Close to 60% of the ads viewed by American kids were for breakfast cereals, candy, and restaurants. A full quarter of commercials marketed fast food—white kids saw two to four such ads per day, and black kids saw four to six. This is of particular interest for health advocacy groups, who blame those kinds of food groups for contributing to the rise in chronic health problems among American youth.

“Previous research has shown that the vast majority of advertising for these categories promotes products that are high in sugar, saturated fat and/or sodium,” the report states. “Furthermore, many of the persuasive techniques used in advertising for unhealthy foods disproportionately appeal to youth.”

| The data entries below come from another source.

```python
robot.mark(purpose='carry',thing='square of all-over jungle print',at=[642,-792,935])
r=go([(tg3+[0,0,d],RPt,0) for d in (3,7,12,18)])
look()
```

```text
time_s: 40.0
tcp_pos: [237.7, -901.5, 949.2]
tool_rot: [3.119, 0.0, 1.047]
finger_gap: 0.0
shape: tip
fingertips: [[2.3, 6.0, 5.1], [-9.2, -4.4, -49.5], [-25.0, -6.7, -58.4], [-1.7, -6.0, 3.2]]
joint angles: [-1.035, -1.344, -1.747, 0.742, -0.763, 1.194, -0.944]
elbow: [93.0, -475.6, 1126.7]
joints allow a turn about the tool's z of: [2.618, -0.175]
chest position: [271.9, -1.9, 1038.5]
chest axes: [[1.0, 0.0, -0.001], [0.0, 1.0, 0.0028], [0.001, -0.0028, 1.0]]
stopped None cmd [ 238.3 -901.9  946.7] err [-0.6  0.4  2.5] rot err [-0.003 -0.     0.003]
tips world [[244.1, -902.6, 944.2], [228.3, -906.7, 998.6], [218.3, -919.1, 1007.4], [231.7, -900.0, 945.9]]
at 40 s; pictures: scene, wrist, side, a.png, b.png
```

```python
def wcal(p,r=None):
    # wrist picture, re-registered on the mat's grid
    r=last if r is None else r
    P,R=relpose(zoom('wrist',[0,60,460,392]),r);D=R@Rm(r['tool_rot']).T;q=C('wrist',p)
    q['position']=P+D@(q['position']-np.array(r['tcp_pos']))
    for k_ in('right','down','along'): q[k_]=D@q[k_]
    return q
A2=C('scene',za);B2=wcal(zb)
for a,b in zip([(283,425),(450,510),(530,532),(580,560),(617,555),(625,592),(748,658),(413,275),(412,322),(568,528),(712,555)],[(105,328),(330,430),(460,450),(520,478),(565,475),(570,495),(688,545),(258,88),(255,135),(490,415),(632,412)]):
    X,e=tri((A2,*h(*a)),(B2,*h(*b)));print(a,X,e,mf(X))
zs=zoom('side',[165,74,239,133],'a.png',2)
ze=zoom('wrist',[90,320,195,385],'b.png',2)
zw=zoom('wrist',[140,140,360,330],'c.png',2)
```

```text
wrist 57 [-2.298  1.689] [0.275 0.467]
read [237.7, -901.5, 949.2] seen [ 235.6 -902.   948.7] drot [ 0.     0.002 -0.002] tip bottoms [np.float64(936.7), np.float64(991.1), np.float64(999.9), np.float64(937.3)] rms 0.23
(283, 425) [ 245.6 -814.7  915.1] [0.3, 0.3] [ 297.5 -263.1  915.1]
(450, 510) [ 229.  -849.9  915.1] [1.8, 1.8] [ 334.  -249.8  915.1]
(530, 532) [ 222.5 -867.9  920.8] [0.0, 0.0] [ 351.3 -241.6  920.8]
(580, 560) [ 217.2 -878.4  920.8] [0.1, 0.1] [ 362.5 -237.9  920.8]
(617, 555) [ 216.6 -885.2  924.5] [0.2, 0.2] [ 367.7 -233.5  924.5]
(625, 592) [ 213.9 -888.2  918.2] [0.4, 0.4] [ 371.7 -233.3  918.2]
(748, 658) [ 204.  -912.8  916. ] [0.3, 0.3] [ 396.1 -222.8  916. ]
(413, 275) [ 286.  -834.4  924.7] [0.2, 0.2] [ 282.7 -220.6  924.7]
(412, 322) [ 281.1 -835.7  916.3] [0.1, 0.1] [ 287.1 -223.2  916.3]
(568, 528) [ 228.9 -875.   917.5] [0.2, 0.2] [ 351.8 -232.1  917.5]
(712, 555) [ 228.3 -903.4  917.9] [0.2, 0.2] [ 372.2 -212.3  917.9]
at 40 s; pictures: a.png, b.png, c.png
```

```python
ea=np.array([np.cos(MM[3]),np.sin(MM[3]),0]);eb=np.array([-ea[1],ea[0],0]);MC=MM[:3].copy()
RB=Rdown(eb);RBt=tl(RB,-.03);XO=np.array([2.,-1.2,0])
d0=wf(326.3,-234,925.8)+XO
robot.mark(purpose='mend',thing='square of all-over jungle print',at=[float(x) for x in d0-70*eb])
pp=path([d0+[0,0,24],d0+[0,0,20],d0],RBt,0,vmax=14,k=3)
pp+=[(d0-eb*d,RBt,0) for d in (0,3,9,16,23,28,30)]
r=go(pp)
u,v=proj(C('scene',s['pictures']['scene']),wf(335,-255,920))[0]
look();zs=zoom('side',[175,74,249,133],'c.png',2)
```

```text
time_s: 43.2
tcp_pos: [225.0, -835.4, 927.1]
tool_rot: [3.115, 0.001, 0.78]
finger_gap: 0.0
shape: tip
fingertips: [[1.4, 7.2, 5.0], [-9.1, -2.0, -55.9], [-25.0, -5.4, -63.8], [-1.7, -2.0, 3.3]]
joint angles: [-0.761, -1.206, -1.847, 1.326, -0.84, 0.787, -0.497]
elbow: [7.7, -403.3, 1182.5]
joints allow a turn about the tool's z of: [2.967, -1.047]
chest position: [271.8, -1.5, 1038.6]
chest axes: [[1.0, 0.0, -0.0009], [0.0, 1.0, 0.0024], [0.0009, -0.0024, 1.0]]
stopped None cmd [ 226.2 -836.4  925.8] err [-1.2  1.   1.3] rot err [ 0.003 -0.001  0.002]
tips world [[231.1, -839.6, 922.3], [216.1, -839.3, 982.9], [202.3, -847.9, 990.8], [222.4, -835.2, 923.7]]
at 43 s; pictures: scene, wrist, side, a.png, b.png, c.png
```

Current and impartial data on how much money fast food companies spend advertising directly to children is difficult to come by. The Federal Trade Commission is tasked with monitoring such activity, but its efforts have fallen by the wayside. When the agency last collected industry-spend data in 2012, it found food companies had spent $1.8 billion on kid-and-adolescent targeted marketing in 2009.

Industry groups say they self-regulate child-targeting ads through a group called the Children’s Food & Beverage Advertising Initiative. The group reported (pdf) earlier this month that the total number of advertising hours on Nickelodeon has decreased since 2014, from 33 hours to 28 in 2016.